If you’re a dog-owner, you for sure have tried to groom your pooch at home. For some it might work perfectly fine, but, for others, dog grooming time often means chaos and struggle for both owner and doggie! 

So, many of us rely on professional groomers to meet the grooming needs of our dogs. While letting somebody else groom your dog can be convenient and time-saving, it very quickly comes at a significant cost. Dog grooming services typically cost $40 and up, and can even reach $100 or more!

You're not alone if you've avoided grooming your dog at home. We get that it can be intimidating to begin if you don’t know the basics! 

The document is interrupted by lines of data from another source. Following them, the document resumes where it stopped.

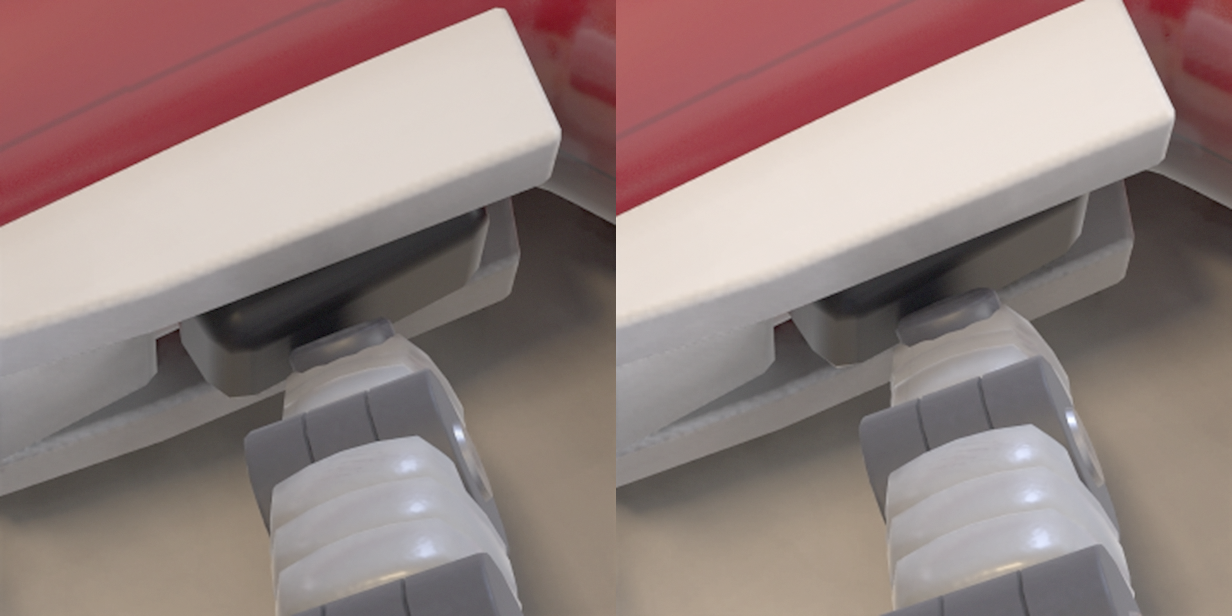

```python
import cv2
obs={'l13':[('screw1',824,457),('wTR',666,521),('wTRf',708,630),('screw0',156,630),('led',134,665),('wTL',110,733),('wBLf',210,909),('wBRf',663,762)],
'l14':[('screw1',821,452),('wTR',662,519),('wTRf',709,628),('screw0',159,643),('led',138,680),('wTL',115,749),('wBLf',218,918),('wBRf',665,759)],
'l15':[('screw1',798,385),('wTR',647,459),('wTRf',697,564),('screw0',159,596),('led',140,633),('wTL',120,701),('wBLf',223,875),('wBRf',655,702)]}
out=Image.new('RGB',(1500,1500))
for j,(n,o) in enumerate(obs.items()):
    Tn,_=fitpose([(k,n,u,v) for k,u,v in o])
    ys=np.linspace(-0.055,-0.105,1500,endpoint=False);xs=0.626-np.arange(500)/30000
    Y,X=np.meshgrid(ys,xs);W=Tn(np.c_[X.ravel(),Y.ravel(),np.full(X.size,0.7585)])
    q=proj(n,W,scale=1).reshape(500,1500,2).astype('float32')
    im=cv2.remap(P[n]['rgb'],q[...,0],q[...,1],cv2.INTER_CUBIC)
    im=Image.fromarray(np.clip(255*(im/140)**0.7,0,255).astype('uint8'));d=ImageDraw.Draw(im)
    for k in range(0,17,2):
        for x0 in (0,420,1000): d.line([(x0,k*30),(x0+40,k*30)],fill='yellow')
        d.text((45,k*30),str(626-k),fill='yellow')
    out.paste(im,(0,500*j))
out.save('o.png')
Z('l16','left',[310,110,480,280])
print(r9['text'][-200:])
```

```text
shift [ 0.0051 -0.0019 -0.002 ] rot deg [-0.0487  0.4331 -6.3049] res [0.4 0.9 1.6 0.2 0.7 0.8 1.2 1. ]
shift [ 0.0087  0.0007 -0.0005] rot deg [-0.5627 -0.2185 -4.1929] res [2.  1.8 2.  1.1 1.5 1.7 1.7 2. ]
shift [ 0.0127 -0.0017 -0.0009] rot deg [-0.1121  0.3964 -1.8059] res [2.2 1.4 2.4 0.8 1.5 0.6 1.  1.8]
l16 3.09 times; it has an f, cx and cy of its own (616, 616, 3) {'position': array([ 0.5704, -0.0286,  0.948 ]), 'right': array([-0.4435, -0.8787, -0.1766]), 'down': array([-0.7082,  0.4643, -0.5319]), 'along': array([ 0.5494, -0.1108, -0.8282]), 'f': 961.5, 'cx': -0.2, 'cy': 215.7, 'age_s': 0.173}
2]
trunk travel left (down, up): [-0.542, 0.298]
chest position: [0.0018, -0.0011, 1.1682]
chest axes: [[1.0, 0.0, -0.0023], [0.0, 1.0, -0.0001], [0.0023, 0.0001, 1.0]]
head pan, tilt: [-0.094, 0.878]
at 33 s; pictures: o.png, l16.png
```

At MrFluffyFriend we want to create a community where we can all learn from each other. That’s why in this week’s blogpost we want to encourage you and help you out on your DIY Dog Grooming Journey! You’ll learn about:

Bathing
Hair trimming
Brushing
Nail Trimming

But first, let me give you a few general rules that you should consider when grooming your dog at home!

General Guidelines

To make the experience enjoyable for both you and your Fluffy Friend, you should try keeping it simple, positive and stress-free.

  • Praise and Reward Often

Always keep some very small pieces of what your dog considers a high-value reward on hand. These include small amounts of their favorite foods, such as cooked chicken, cheese, or their favorite commercial dog treats.

For example, when your doggie is behaving particularly well during the grooming session, such as laying down nicely and relaxed, it’s time to praise and reward. This way, you’re teaching them that grooming is a pleasurable experience in which they receive extra treats. This will not only make them look forward to the next grooming session, but it will also help them overcome the fear they might have.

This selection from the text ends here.